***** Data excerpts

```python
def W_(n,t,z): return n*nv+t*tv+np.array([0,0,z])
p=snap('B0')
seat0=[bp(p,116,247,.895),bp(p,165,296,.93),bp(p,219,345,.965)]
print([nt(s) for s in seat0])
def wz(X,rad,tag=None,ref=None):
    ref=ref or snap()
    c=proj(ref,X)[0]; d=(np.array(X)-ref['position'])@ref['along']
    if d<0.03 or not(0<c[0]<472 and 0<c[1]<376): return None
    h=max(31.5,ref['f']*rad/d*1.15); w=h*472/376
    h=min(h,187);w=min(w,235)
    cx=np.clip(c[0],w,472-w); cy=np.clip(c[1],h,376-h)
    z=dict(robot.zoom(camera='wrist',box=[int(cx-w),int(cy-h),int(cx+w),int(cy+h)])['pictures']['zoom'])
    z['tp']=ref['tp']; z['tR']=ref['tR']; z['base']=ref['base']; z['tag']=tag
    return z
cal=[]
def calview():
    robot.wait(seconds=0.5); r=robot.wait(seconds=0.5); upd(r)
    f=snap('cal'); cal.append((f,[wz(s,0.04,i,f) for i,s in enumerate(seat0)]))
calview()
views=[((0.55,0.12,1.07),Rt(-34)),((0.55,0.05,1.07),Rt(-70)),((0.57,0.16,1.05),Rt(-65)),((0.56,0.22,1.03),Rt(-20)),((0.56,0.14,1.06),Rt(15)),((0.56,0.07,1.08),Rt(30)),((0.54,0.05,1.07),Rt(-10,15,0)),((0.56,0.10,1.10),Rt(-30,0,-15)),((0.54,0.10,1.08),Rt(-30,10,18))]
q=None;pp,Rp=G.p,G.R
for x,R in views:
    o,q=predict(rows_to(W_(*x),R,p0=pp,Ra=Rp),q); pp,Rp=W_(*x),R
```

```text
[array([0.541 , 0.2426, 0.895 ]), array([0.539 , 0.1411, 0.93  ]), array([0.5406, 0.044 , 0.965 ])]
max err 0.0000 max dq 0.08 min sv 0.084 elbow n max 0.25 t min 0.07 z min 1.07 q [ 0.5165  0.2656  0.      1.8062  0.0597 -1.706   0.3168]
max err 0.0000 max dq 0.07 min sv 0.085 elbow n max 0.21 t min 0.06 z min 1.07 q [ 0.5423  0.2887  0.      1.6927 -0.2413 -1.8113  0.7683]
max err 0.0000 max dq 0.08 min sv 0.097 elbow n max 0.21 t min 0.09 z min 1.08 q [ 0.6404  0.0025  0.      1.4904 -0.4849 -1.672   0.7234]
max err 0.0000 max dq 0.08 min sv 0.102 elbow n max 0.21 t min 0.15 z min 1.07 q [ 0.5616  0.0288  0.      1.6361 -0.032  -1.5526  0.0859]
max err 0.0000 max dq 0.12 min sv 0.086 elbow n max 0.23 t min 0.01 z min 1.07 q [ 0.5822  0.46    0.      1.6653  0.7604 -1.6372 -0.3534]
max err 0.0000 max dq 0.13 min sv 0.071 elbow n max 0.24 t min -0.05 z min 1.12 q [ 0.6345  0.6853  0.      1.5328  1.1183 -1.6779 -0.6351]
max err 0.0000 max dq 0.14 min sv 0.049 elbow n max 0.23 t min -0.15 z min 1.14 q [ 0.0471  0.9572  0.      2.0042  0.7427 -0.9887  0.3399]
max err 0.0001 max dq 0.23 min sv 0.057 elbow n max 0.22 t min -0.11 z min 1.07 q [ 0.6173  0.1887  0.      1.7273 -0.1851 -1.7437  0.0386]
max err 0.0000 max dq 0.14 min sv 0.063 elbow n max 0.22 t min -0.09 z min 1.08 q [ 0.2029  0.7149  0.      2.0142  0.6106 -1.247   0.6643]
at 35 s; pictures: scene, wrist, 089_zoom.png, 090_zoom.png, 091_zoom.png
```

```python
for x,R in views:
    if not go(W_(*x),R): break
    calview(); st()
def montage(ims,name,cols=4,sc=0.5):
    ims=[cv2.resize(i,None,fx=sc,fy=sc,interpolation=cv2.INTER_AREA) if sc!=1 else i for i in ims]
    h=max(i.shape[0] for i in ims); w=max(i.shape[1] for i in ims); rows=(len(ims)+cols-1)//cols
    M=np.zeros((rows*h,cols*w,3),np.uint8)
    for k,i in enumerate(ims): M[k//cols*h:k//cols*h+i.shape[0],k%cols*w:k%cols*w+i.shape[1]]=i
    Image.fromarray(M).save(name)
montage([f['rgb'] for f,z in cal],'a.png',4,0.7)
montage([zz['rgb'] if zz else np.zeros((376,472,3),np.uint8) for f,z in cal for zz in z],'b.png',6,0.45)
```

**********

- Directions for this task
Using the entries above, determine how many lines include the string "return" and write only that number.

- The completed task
3